Nanogels are a biocompatible separation additive. At a concentration of 150 μUnits/μL, enzyme reconstituted in aqueous electrolyte has a rate that is approximately half of what is obtained when it is reconstituted in nanogel made in the same aqueous solution. Furthermore, when the preparation does not contain nanogel, the activity decreases dramatically at an enzyme concentration of 150 μUnits/μL such that product was not detectable on the second day of measurement. In contrast, neuraminidase reconstituted in nanogel maintained a rate of 500 ± 40 μM lactose/min, as seen in the generation of product measured throughout a 30-day period. A single enzyme stock in nanogel is a cost-effective means to deliver the subnanoliter volumes required for the capillary method.

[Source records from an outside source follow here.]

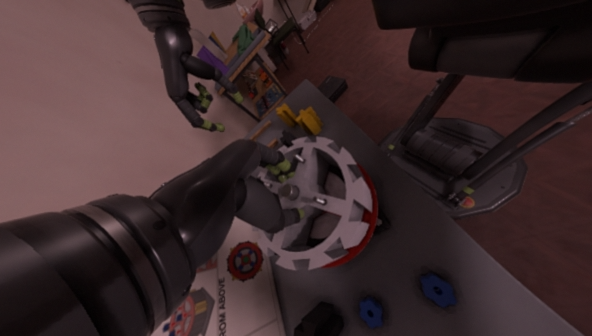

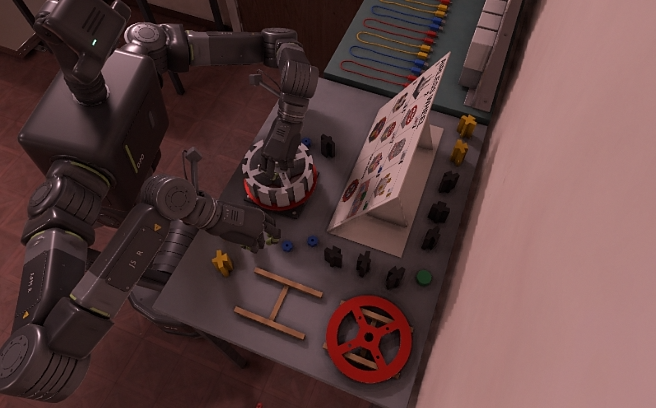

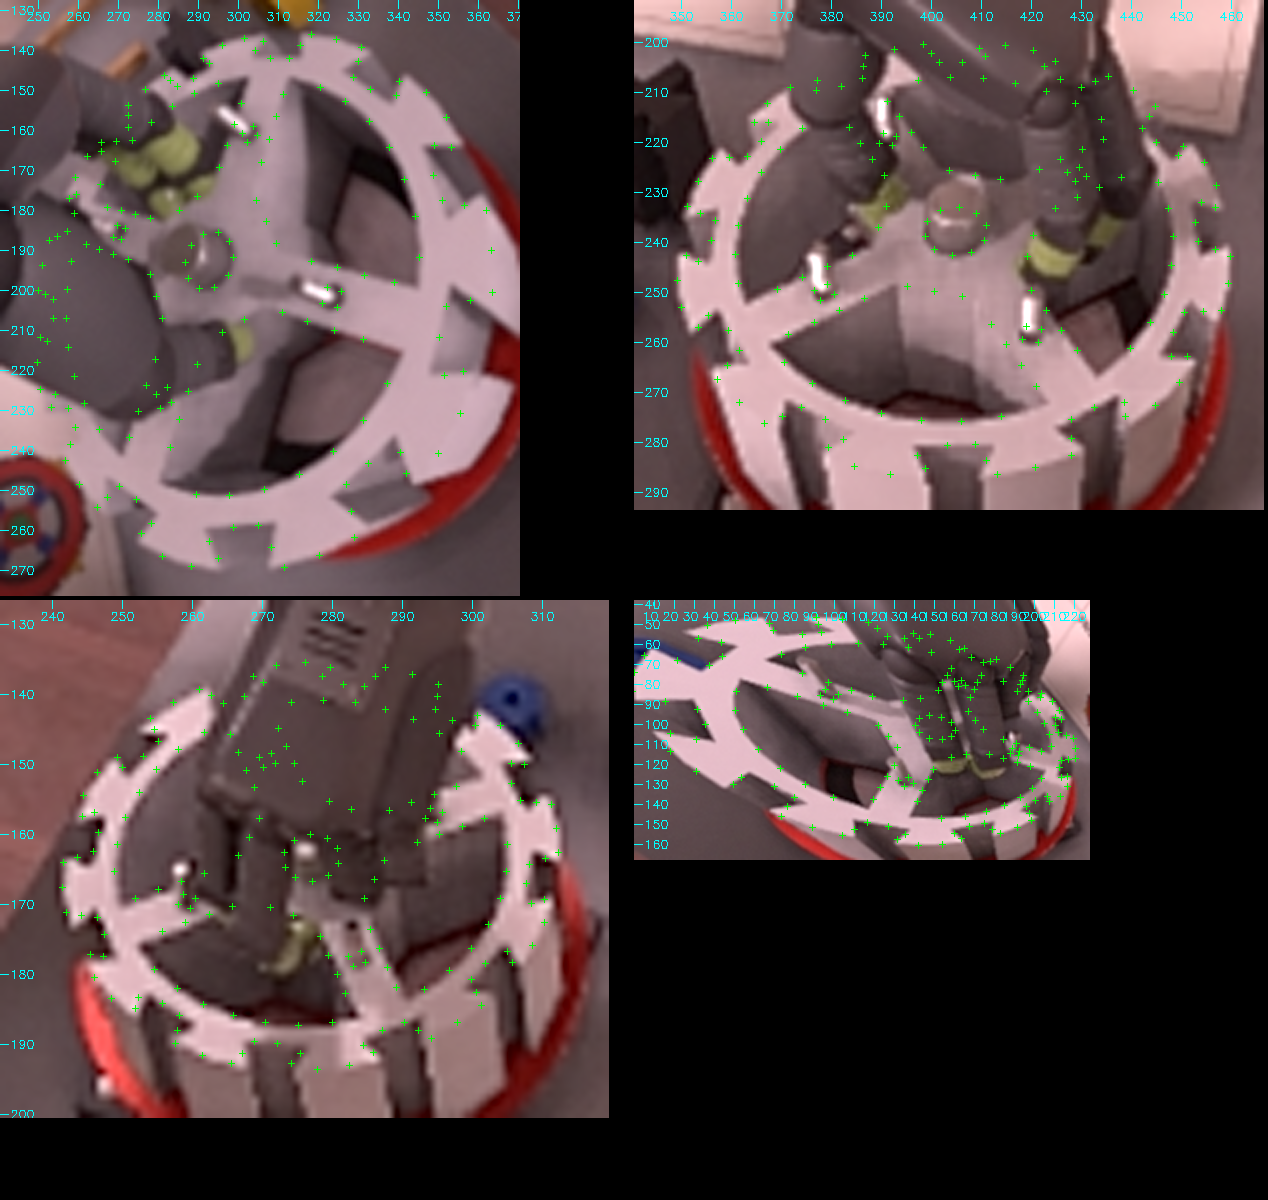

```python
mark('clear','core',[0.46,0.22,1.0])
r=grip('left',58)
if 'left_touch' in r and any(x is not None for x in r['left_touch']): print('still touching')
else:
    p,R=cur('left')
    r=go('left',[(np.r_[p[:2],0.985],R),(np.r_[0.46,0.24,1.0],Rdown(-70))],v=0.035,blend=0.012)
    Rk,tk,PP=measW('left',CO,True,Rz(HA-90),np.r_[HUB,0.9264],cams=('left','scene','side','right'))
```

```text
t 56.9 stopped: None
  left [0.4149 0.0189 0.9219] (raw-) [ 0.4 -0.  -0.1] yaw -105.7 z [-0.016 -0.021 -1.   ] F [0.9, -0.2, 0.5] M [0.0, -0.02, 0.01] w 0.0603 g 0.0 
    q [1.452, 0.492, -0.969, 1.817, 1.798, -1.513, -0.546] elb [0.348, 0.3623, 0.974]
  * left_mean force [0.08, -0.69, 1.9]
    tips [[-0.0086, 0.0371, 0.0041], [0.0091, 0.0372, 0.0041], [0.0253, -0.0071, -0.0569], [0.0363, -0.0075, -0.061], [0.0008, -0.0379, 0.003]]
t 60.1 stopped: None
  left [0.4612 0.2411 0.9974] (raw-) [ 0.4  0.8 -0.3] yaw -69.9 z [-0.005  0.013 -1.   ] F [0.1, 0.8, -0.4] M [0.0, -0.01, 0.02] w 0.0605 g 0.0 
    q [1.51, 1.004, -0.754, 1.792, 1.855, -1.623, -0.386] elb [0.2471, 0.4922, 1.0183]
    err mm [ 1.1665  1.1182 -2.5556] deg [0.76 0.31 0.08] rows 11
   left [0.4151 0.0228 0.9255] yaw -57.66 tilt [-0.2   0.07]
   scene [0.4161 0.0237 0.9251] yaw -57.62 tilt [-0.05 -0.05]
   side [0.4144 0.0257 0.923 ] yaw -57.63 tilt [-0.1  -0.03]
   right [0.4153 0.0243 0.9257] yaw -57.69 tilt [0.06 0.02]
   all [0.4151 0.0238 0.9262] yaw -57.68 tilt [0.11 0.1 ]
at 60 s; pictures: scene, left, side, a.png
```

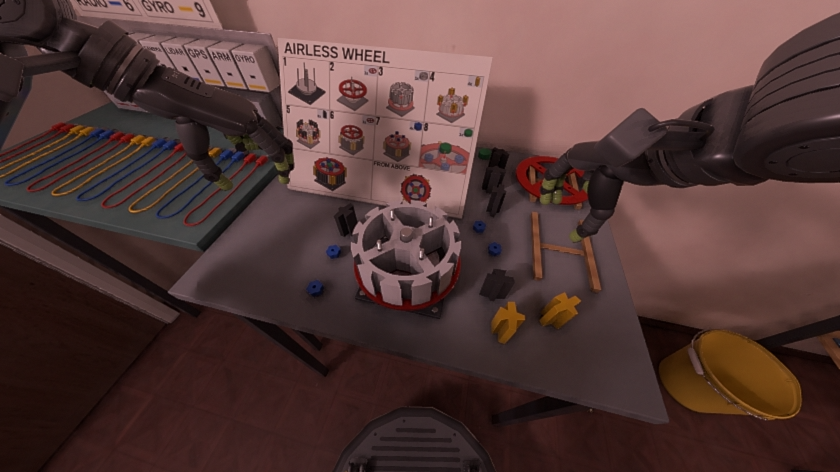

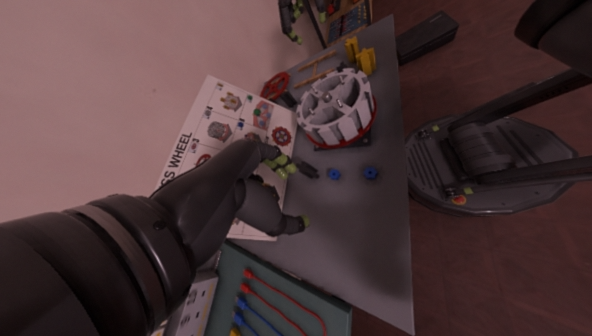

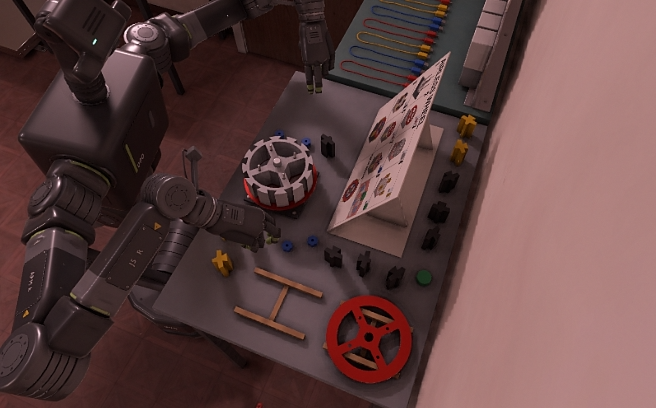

Nanogel preparations are inexpensive, costing $0.09 for 5 μL.[60,61] The nanogel enzyme analyses provide an inexpensive, rapid, and simple means to analyze and quantify the linkage composition of oligosaccharides and are an alternative technology to current methods that rely on derivatization or benchtop digestion. Although the specific enzyme provides greater confidence in the glycan linkage composition, the same information is achievable with the general enzyme that has preferential catalytic specificity for one substrate linkage over another, such as the α2-3,6,8,9 neuraminidase. This is particularly useful in cases where a specific enzyme is not readily available (e.g., α2-8 or α2-9 specific sialidases) or is prohibitively expensive. The method will be harnessed to determine the linkage composition in mixtures of complex N-glycans. Future efforts will also center on adapting the method for different enzymes.